It’s common for my clients to want to understand what is going on with them.  They have a problem and they want a solution.  Often they understand the situation, they understand how they got to this place and they understand what they should be doing and what should work, but they can’t or it doesn’t.  There seems to be a piece missing or something broken and if they could just understand things better they could see their way clear to move forward, create the life they want to live and everything would be happy ever after.

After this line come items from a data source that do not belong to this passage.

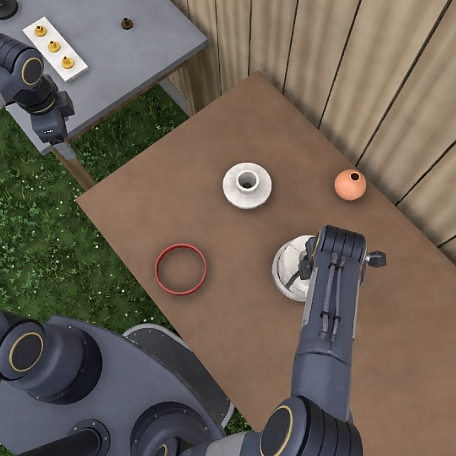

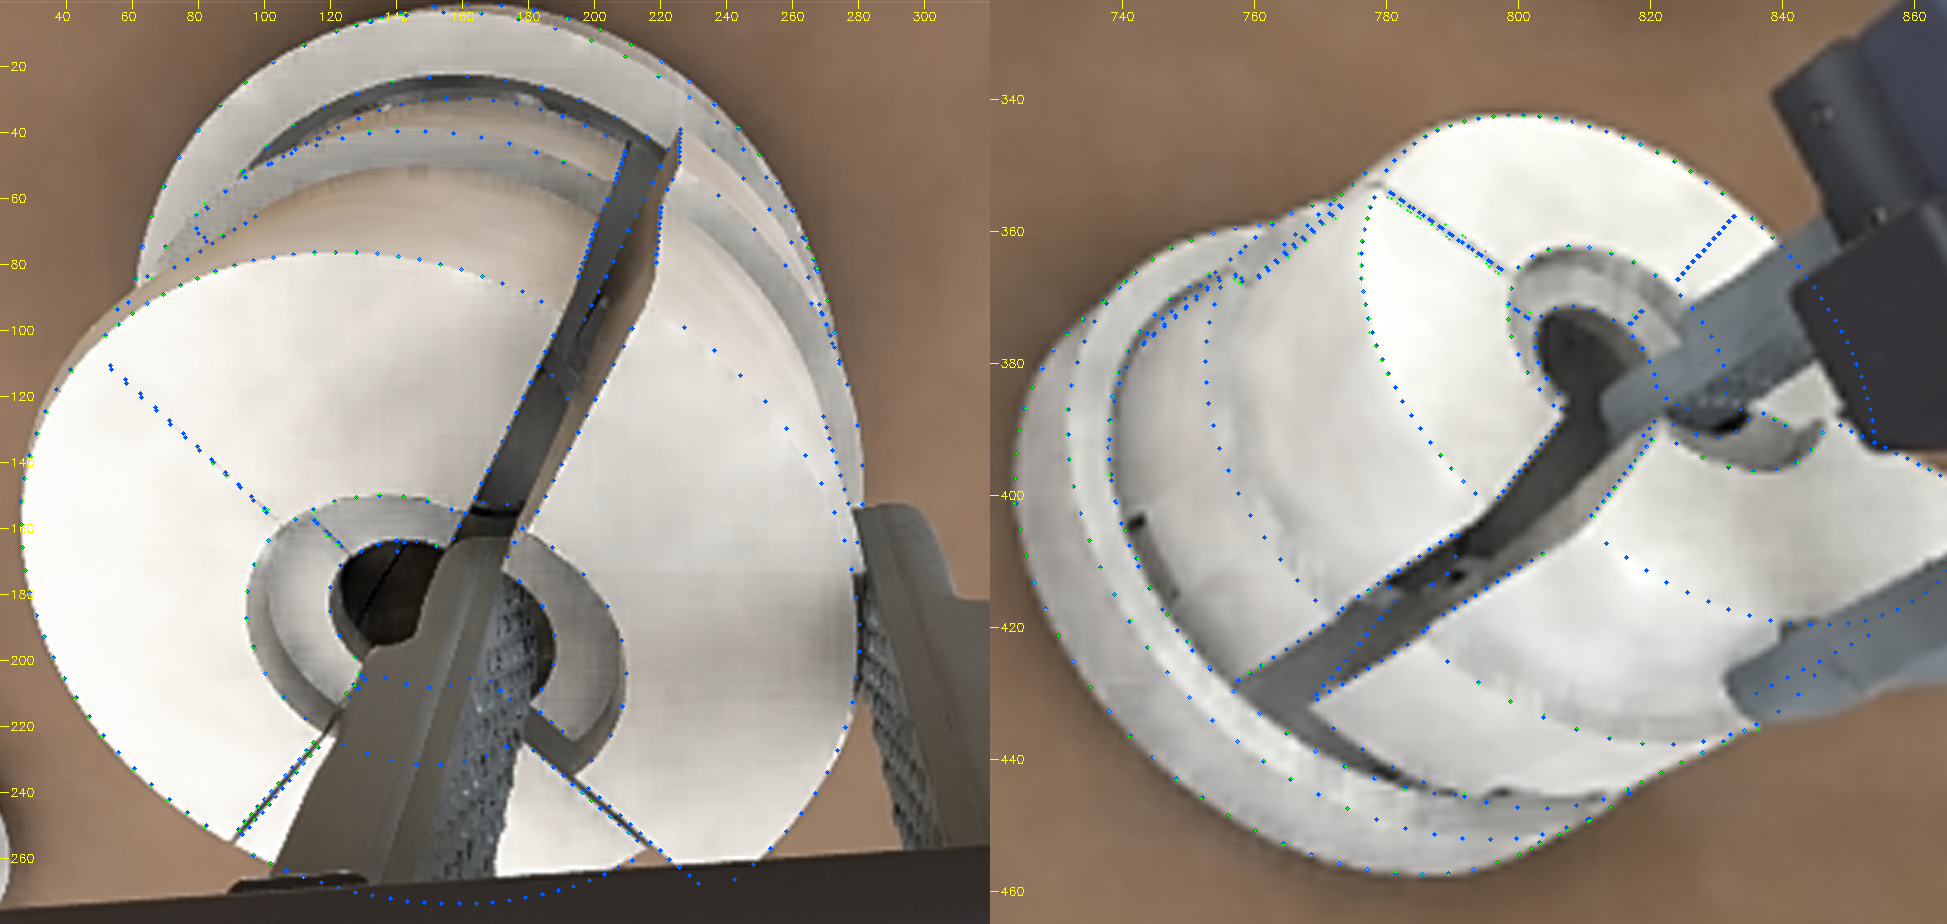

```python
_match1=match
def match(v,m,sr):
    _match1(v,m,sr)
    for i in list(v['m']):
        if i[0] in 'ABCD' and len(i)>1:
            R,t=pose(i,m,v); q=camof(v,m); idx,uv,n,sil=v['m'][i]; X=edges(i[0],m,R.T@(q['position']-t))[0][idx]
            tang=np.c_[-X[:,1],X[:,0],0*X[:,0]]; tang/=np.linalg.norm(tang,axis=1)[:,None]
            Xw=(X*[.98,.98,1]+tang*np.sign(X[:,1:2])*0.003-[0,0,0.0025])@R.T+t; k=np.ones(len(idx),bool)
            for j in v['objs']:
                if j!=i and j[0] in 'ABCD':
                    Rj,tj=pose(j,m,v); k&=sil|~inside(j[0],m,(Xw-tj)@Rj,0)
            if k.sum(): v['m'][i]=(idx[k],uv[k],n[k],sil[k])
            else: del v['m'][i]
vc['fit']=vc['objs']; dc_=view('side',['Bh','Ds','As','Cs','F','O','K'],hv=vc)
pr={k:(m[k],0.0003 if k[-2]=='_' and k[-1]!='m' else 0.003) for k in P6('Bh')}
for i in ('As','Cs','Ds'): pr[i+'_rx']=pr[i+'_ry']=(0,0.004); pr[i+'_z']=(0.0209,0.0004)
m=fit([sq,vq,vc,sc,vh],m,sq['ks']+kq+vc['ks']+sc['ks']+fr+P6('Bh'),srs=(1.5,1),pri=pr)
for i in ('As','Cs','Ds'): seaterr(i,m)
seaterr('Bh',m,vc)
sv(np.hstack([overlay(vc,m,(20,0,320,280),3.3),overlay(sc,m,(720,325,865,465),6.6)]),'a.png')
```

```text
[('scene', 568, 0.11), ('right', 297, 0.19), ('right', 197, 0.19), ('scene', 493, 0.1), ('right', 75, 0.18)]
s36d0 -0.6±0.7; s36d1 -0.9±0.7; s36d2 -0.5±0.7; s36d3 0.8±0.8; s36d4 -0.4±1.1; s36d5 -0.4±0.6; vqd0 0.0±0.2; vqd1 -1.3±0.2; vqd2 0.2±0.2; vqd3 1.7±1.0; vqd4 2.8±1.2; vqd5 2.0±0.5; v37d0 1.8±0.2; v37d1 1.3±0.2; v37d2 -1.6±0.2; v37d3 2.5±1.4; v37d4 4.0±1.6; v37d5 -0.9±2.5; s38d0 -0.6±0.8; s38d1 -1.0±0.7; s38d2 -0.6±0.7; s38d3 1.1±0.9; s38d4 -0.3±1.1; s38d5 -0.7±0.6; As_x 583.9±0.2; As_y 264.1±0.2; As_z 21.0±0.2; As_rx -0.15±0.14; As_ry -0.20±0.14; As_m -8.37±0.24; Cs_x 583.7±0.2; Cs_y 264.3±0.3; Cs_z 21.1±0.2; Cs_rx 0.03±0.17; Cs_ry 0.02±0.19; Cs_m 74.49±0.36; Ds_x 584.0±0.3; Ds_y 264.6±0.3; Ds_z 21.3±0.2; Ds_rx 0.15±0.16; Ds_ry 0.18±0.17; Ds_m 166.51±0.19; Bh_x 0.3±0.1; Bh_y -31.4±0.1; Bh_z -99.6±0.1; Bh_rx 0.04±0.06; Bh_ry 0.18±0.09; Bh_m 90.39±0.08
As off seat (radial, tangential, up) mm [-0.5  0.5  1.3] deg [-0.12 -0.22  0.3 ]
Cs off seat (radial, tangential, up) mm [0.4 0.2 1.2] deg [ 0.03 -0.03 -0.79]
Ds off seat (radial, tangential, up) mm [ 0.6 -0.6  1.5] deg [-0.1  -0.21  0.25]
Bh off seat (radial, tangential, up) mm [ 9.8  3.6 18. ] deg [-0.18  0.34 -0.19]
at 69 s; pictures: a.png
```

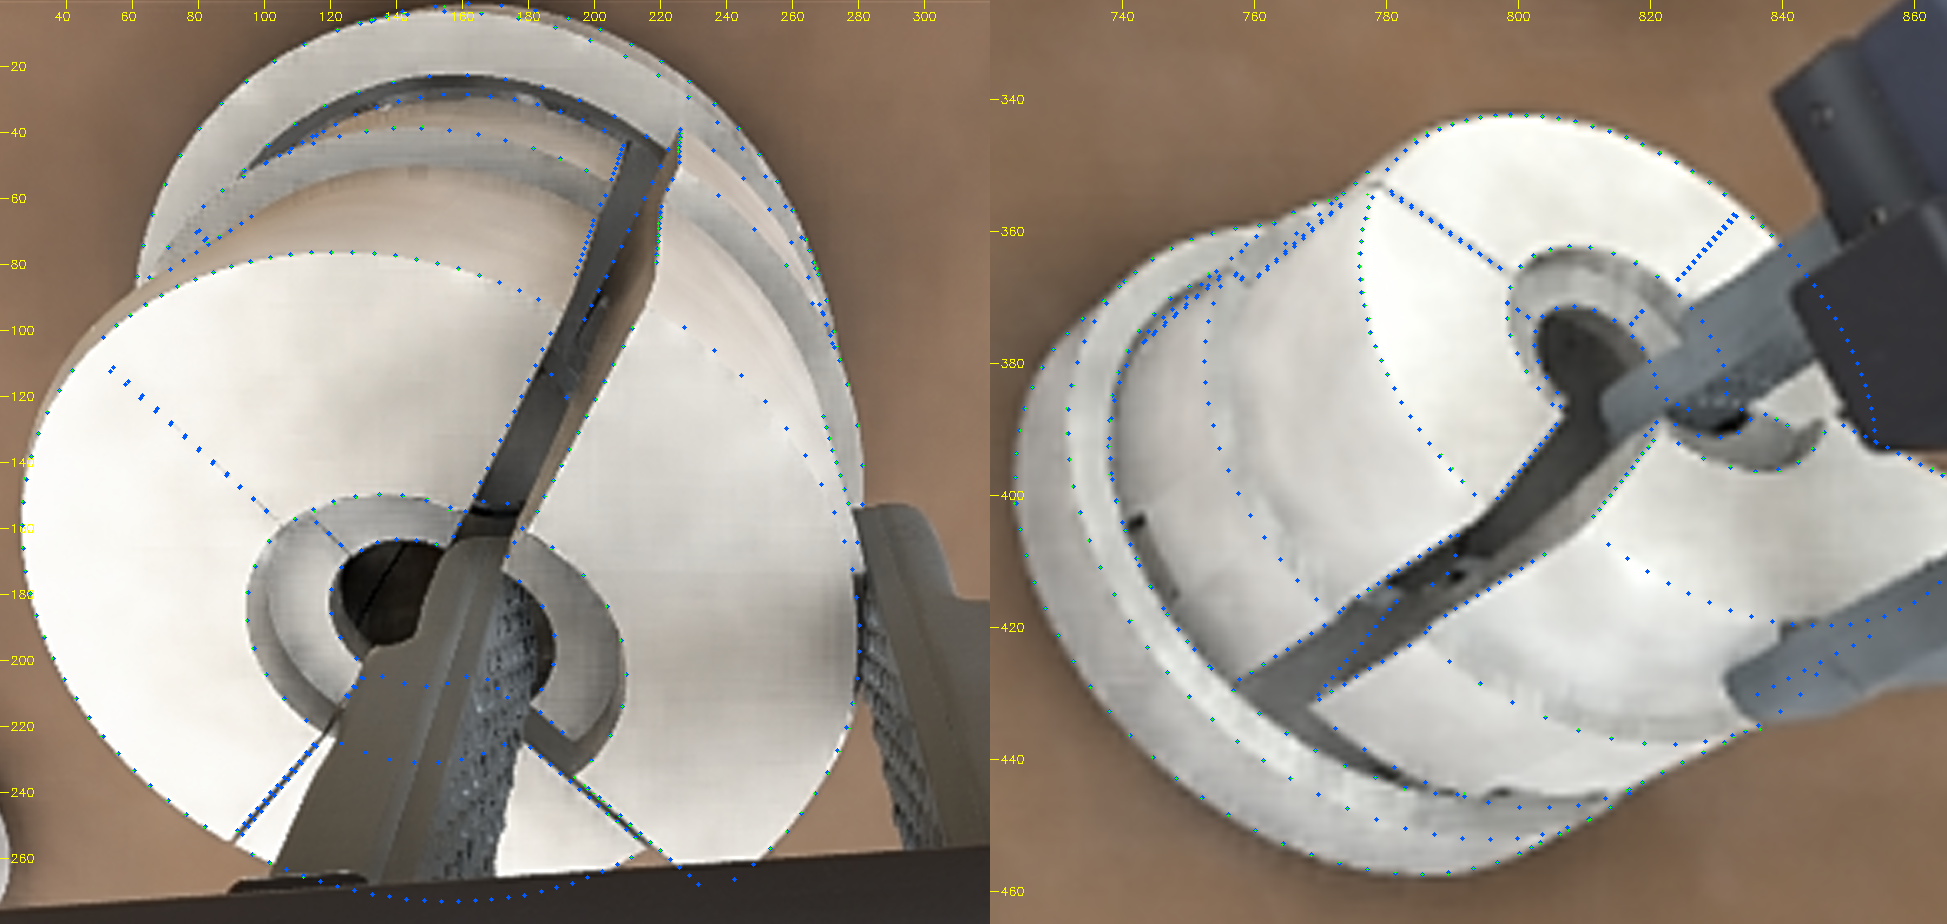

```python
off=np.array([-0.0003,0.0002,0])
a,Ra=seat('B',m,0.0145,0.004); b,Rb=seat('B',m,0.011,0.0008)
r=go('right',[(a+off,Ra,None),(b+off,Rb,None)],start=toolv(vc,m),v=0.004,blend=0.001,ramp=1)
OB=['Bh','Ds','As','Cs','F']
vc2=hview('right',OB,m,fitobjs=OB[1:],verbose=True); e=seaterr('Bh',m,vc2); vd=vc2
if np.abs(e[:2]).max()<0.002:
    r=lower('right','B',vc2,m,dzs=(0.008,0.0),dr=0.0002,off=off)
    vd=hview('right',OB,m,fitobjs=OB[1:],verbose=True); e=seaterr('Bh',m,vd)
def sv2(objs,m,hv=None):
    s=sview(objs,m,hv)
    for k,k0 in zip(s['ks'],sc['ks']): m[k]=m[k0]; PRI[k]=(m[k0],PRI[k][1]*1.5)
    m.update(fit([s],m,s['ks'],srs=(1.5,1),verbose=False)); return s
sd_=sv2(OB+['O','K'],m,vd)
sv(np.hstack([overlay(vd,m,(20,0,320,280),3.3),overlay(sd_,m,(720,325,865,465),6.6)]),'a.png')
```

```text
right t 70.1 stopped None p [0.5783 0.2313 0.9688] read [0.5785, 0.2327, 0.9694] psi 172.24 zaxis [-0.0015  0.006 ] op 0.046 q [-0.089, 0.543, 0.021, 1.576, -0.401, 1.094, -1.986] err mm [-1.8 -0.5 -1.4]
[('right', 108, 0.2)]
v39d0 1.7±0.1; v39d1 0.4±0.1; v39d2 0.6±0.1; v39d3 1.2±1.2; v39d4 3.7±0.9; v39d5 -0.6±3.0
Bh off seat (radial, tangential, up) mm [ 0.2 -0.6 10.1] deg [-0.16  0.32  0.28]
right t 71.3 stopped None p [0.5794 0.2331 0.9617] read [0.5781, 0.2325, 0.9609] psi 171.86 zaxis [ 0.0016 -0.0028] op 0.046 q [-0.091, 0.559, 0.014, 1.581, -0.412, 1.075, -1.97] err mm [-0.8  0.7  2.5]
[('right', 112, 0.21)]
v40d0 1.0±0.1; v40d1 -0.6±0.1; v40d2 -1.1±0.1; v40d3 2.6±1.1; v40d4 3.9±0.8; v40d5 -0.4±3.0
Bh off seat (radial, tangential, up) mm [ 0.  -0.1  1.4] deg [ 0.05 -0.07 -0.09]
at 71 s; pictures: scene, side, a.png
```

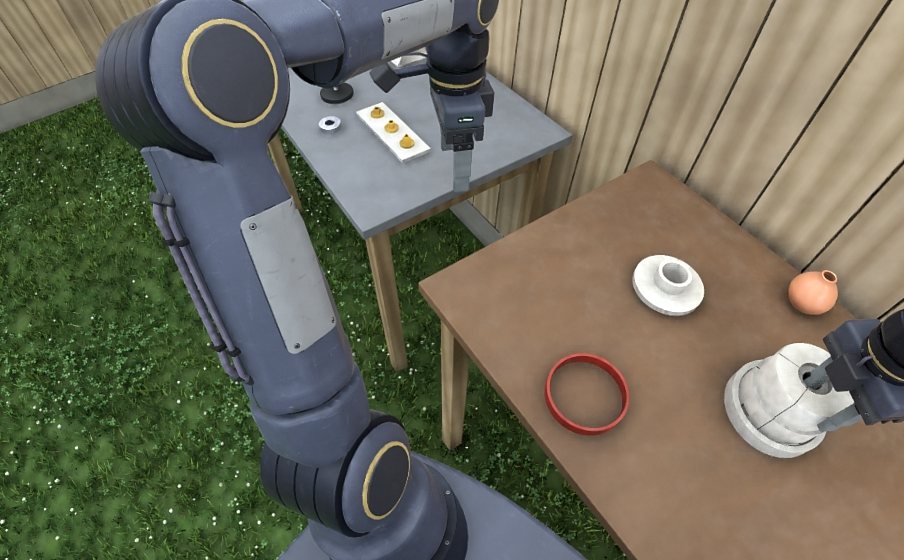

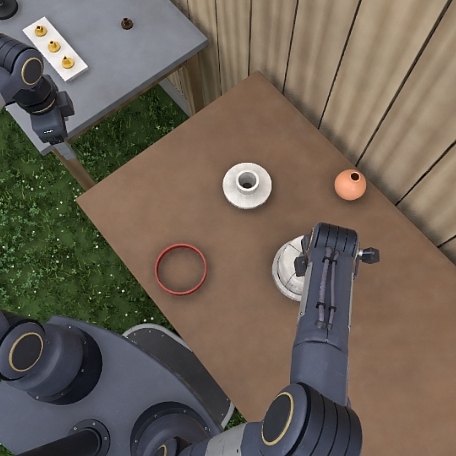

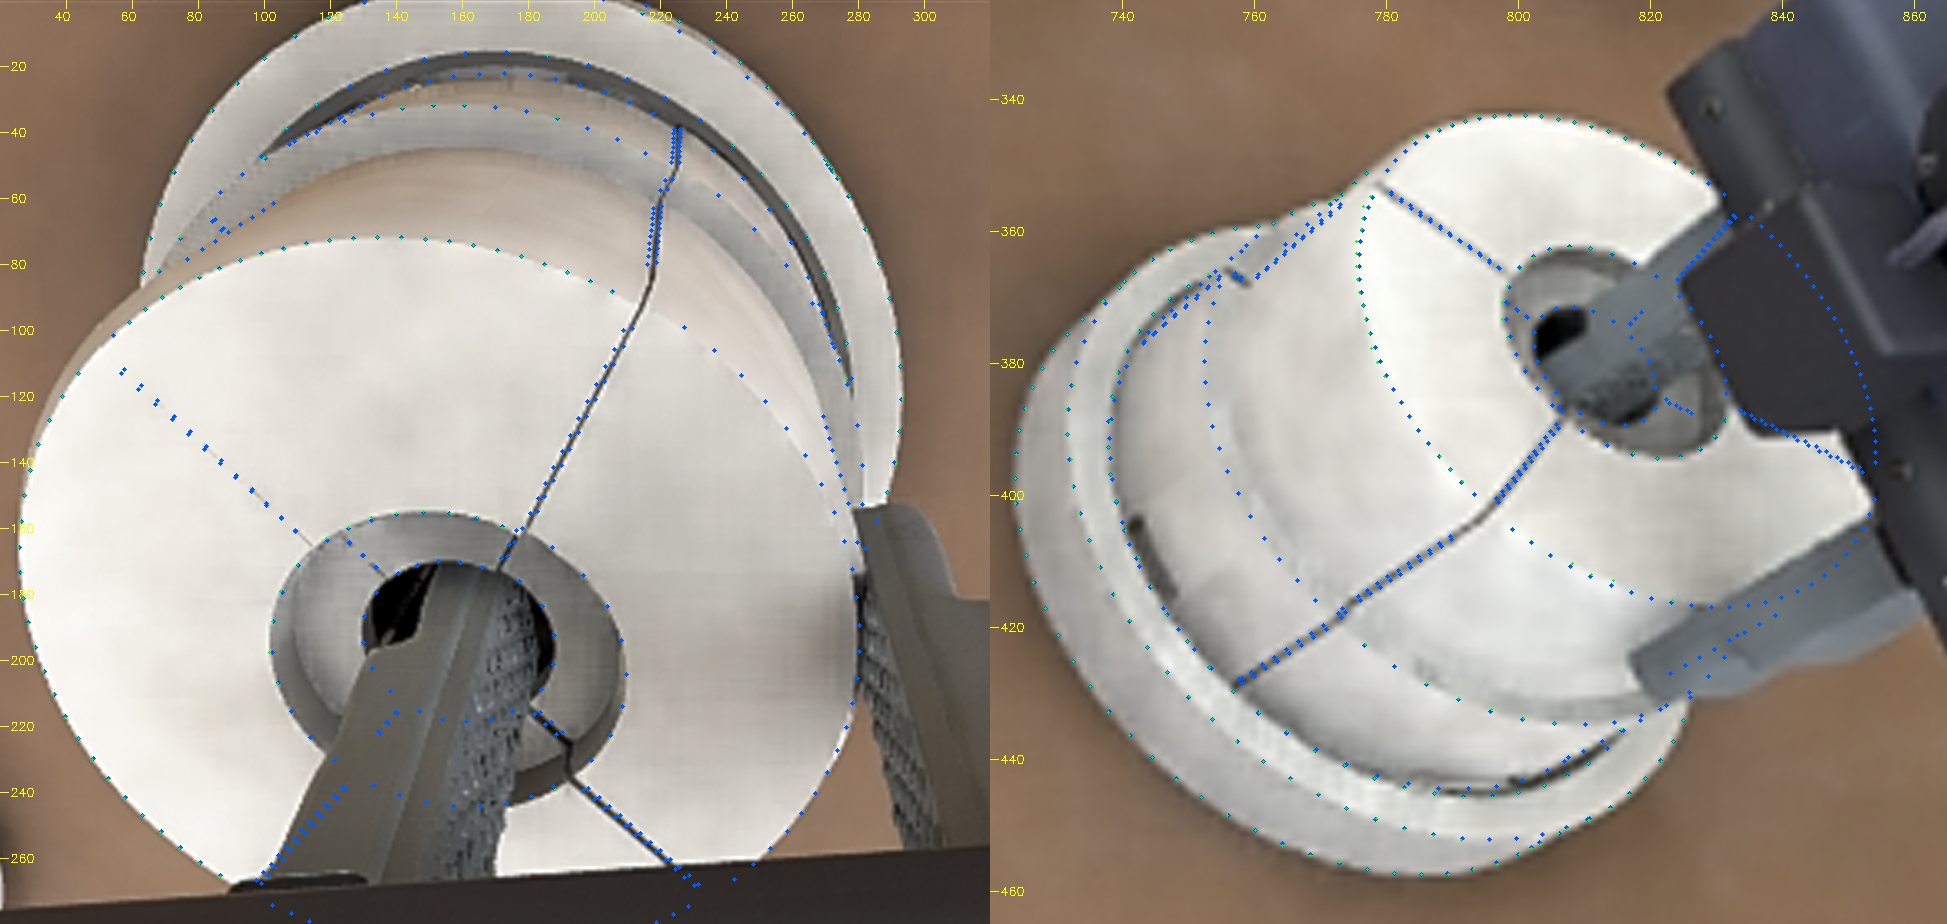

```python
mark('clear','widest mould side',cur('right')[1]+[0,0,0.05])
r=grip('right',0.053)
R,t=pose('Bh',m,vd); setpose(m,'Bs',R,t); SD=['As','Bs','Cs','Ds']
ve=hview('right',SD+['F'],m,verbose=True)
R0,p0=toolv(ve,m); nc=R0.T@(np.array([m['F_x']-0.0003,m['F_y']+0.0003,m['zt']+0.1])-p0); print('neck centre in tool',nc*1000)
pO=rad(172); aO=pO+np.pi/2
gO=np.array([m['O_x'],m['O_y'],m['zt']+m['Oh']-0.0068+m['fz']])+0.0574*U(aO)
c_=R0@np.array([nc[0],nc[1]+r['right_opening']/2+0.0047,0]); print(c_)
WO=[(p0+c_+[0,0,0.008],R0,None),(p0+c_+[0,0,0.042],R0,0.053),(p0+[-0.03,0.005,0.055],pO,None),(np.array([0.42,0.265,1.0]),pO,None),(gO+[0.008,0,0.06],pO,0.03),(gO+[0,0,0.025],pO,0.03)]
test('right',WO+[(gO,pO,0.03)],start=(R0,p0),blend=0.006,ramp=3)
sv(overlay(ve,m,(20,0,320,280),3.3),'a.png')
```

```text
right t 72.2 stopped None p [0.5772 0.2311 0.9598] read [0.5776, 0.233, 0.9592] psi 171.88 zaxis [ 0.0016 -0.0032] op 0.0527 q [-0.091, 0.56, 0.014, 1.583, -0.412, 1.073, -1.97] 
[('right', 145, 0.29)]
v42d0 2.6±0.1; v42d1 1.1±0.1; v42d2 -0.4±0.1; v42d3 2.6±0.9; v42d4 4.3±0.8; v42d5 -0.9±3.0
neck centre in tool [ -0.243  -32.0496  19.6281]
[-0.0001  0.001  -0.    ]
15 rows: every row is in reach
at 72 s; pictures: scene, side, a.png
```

Sure.  Because one more fact, one more theory, one more class or philosophy or meditation or healing practice added to the ton already stored in their amazing brain will make all the difference.  Oh…wait…no it won’t.  Understanding is a brain process.  It’s about logic and problem solving and making things make sense.  Like straightening a bowl of spaghetti it seeks to make order, make plans, and then create control and harmony through those plans.  Nothing wrong with that, but it’s not the be all and end all of life.  If it were then mathematicians would rule the world with an iron fist.  Muwhahahahaha….ahem….where was I?  Oh yeah, so there’s the “should” that comes from the problem solving logic brain which understands things and then there’s the knowing of what is that comes from the soul/heart/body.

Knowing isn’t the opposite of understanding, it isn’t life without the brain, it isn’t intuition or pure emotion, it is the active, participatory living out the meaning within all that understanding.  It’s somewhat like the chicken and the egg problem. Without the chicken there can’t be an egg, but where does the chicken come from…egg…which came from…*whisper* “Gene Roddenberry ” Clients who are looking for understanding are usually to some extent out of balance with their knowingness.  They often see their body as a vehicle that carts their brain around, their emotions as wild animals that will get out of control and possibly kill them if let loose, and their soul as something “out there” which needs to be sought in order to receive communication. Yet without balance, without a harmony between these three and right relationship between them and the brain there can be no knowing.  Without knowing there is no means of truly understanding, without understanding then knowing is empty.

Knowing is the application, in the moment, of theory, the “just knowing” which comes from the soul and the body, the wisdom that comes from empathy with another, being fully present including feeling and expressing our full range of emotions.  Coming from a knowing place, letting our understanding guide our response to our knowing, let our knowing lead us into a more complete understanding, well that’s the rhythm of a healthy life.